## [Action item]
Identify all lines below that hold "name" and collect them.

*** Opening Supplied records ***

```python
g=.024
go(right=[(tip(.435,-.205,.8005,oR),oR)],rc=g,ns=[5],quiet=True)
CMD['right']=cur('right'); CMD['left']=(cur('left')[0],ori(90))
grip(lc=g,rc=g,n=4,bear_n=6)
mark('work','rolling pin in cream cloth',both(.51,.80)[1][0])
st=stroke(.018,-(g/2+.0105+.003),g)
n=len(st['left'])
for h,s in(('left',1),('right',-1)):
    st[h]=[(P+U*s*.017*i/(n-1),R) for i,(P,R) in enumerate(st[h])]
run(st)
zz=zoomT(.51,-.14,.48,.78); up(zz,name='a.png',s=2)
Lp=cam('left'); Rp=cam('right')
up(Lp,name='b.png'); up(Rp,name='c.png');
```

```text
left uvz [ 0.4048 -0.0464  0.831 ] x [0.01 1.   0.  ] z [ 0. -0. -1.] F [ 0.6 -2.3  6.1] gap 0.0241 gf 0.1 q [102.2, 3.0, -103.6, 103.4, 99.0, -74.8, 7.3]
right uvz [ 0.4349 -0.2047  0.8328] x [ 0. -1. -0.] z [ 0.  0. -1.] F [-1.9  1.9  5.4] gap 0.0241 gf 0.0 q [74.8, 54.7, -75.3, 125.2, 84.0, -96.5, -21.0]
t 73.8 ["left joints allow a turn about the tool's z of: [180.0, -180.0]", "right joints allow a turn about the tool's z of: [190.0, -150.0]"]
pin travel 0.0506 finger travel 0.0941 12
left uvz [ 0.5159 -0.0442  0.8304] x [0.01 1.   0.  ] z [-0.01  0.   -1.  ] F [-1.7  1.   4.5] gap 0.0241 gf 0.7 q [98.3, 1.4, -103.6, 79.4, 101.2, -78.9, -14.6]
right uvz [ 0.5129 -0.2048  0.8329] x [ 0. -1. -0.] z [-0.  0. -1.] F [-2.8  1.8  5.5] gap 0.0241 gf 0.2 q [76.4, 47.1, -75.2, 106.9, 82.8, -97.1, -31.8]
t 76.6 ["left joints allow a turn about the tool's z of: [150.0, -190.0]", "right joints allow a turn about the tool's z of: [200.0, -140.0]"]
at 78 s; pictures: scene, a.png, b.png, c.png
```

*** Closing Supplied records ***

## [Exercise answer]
zz=zoomT(.51,-.14,.48,.78); up(zz,name='a.png',s=2)
up(Lp,name='b.png'); up(Rp,name='c.png');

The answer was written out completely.